The patient had an uncomplicated postoperative recovery. One of the removed stones that calcified over the inserted copper wire is shown in Figure 4. After fragmenting the stone, the copper wire, measuring about 6 cm in length, became visible. Analysis showed that the bladder calculi were composed primarily of calcium carbonate phosphate with a trace of magnesium ammonium phosphate. The patient’s creatinine levels decreased to a baseline of 166 μmol/L with relief of the obstruction. A follow-up voiding cystogram showed no leakage with good bladder emptying. We did not request a psychiatric assessment for our patient because he had no apparent psychiatric illness. His teenage experience was most likely a form of sexual stimulation.
Discussion
Risk factors for bladder calculi include urinary stasis, infection and the presence of foreign bodies. Typical presentations include bladder outlet obstruction, urinary tract infection, terminal hematuria, intermittent pain and irritating urinary symptoms such as frequency, urgency and dysuria.

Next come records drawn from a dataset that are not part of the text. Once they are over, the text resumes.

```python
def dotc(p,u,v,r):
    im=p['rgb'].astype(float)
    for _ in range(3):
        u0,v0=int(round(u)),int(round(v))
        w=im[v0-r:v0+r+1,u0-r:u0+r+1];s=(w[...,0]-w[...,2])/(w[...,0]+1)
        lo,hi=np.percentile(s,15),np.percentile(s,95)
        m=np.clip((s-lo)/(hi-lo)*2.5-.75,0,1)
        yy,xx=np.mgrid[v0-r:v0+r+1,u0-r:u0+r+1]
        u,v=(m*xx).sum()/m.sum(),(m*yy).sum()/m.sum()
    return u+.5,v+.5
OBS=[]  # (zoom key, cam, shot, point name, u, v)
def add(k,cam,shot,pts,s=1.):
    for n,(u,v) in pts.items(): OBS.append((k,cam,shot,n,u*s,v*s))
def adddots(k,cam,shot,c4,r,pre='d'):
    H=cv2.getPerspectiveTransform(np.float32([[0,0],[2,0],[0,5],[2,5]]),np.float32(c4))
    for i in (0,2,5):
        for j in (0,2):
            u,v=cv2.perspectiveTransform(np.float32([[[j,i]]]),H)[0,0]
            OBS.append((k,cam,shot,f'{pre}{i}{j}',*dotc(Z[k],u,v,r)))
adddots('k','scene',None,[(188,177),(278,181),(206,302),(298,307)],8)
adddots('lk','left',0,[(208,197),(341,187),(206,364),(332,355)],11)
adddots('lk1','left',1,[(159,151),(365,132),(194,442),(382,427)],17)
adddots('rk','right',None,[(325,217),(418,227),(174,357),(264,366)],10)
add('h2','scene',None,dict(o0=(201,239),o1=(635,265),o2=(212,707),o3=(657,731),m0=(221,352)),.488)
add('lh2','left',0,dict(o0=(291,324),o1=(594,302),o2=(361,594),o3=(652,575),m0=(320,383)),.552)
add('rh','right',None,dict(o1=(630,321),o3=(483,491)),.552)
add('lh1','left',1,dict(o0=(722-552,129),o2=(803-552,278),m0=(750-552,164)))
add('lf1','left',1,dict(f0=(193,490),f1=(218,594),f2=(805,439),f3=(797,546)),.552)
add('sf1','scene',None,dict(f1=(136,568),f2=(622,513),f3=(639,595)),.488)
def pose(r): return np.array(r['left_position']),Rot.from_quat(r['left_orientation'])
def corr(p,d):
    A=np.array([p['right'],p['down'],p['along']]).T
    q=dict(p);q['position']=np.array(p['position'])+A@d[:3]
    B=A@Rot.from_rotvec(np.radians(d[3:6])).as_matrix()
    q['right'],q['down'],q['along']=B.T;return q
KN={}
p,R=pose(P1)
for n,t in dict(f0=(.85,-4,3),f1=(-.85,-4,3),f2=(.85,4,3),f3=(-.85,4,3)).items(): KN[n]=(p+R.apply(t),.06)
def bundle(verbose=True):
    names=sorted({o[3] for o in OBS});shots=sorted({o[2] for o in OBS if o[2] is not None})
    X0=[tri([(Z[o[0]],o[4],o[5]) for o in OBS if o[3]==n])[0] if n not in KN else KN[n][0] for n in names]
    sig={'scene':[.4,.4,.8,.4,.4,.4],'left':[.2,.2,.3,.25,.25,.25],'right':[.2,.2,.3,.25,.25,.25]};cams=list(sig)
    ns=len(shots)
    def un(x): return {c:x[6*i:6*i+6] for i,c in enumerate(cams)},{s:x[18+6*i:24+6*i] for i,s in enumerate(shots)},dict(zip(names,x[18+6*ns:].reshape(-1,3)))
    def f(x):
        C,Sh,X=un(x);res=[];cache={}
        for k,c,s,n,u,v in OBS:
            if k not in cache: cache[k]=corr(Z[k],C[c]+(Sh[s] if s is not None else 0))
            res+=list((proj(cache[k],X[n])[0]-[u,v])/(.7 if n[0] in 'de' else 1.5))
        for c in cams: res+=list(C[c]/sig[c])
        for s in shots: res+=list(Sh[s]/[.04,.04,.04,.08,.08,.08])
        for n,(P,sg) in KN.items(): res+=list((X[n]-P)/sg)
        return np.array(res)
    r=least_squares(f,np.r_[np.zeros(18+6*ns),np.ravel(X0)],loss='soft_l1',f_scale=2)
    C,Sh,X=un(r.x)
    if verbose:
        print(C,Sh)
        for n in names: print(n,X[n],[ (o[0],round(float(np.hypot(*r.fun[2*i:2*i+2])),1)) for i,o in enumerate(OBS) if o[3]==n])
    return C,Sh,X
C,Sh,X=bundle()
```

Foreign bodies may be introduced into the bladder iatrogenically, via migration from adjacent organs, by penetrating injuries or, as in our patient, by self-insertion, which is usually a result of eroticism, inquisitiveness or psychiatric illness.1 In cases of self-insertion, psychiatric evaluation has been suggested.2,3 A multitude of foreign bodies, including intrauterine devices, medical sutures, hair, wires and artificial urinary sphincters, have been associated with bladder calculi.1,2,4–9
In our patient, bladder calculi induced by the presence of a foreign body were the result of self-insertion. Our patient’s case was unique for several reasons. First, the mild obstructive urinary symptoms and the absence of severe infection for 15 years were surprising given the number of intravesical foreign bodies and the size of the calculi at presentation. Second, it demonstrates how patients with foreign bodies can progress to life-threatening acute renal failure, thus indicating the importance of definitive management with all vesical foreign bodies. Urological history taking had to be stressed to confirm the presenting symptoms because our patient was embarrassed to reveal his urinary history. To our knowledge, no other cases have been reported of foreign body–induced bladder calculi leading to acute renal failure.
Conclusion
Foreign body–induced bladder calculi are a diagnostic and therapeutic challenge. Our patient’s case demonstrated an atypical and serious presentation that can result years after initial foreign body placement.
Footnotes
Competing interests: None declared.
This article has been peer reviewed.